Наша надежда на преодоление этих болезней – в творческом, молитвенно сосредоточенном усвоении подлинной, глубинной традиции, в ее живом и плодотворном развитии в соответствии с новыми реалиями, перед которыми Господь поставил Свою Церковь.
Глубоко символичным и не случайным является тот факт, что обе враждующие друг с другом ложные тенденции церковной жизни возглавляются иерархами, для которых митрополит Сергий служит кумиром и образцом. Поэтому фигура этого церковного деятеля, споры вокруг оценки его деятельности становятся особенно актуальными.
За годы, прошедшие со времени выхода в свет парижского издания «Трагедии Русской церкви», было опубликовано множество материалов и документов, и поток публикаций продолжается. Многие пробелы в нашей работе можно было бы восполнить, но, насколько мы можем судить, каких-либо серьезных ошибок в нашем издании не обнаружено. Когда в мае 1990 г. «Известия КПСС» вынуждены были опубликовать подлинник печально знаменитого письма В.И. Ленина по делу о церковных ценностях, мы обнаружили большое число мелких разночтений с нашей версией, не меняющих самого смысла текста. Это обусловлено тем, что письмо было заучено наизусть одним из сотрудников секретного ленинского архива, и разночтения обусловлены характерными при устном запоминании ошибками памяти.
Автор пользуется случаем отвести от себя незаслуженную похвалу ныне покойного протопресвитера Иоанна Мейендорфа за «героический», как он выразился, труд по собиранию уникальных церковных документов. Как было подробно объяснено в предисловии автора к первому изданию, этот действительно героический труд совершили другие. Задача же автора состояла в отборе, осмыслении и удобной для читателя подаче этого обширного материала.

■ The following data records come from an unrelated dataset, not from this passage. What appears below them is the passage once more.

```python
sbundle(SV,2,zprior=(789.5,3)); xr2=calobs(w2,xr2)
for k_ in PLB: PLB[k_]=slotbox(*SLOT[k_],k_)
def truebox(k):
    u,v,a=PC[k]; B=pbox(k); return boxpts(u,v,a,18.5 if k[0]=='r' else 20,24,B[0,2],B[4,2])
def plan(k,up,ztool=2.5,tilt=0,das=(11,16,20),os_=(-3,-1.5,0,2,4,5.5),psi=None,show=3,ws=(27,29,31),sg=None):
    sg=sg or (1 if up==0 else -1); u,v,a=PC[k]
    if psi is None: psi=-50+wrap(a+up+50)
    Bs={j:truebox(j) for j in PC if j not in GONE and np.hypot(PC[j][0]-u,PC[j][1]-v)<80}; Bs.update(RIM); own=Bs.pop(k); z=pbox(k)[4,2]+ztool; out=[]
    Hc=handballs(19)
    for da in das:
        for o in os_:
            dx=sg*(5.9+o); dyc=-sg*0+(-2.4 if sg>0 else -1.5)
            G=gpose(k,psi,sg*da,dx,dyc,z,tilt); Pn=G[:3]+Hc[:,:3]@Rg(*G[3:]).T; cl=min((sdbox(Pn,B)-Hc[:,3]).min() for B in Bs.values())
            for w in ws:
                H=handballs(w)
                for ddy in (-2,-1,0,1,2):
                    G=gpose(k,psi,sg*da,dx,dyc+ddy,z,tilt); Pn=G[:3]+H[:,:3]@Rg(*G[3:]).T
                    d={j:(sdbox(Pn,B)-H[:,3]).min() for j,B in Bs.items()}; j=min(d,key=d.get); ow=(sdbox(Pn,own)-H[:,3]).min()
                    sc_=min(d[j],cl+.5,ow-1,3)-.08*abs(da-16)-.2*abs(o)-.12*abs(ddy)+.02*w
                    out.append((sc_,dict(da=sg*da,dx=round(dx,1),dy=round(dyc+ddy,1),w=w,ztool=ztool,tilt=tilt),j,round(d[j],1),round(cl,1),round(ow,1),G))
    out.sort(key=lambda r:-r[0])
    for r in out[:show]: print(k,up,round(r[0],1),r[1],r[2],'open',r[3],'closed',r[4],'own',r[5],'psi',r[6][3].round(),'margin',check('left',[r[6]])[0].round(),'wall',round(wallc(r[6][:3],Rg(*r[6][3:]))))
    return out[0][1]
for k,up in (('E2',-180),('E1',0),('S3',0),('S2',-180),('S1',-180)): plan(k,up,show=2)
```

Для православных читателей будет важно узнать, что первое издание этой книги было одобрено в рукописи такими авторитетными деятелями Русской церкви, как архиепископ Леонид (Поляков), архиепископ Ермоген (Голубев) (ему привез в Жировицы и вслух прочитал книгу в рукописи отец Павел Адельгейм), а также иеромонах Таврион (Батозский). Назвать их имена в предисловии к изданию 1997 г. было невозможно ввиду обстоятельств того времени.
Москва, 1996 г.
Послесловие автора к третьему изданию[5]
В те времена, когда готовилось первое издание этой книги, в сердцах многих ревнителей веры жила глубокая надежда, что сразу после ожидаемого крушения атеистической идеологии в России начнется стремительное возрождение православной духовности. Эту надежду подкрепляли пророчества русских святых. Так, преподобный Серафим Вырицкий в конце 1940-х гг. предсказывал: «Спасение миру – от России. Наступит такое время, когда будет в России духовный расцвет. Откроются храмы и монастыри, даже иноверцы будут к нам приезжать креститься… Весь мир небесный молится о просвещении Востока. Восток будет креститься в России».
Это ли мы видим сейчас?
Храмы и монастыри открываются, но все остальное…
Сейчас вспоминаются скорее другие слова того же святого:
«С одной стороны, будут возводить церкви и золотить купола, а с другой – настанет царство лжи и зла».
Что же преграждает путь тому «духовному расцвету», для которого, казалось бы, сложились все необходимые предпосылки?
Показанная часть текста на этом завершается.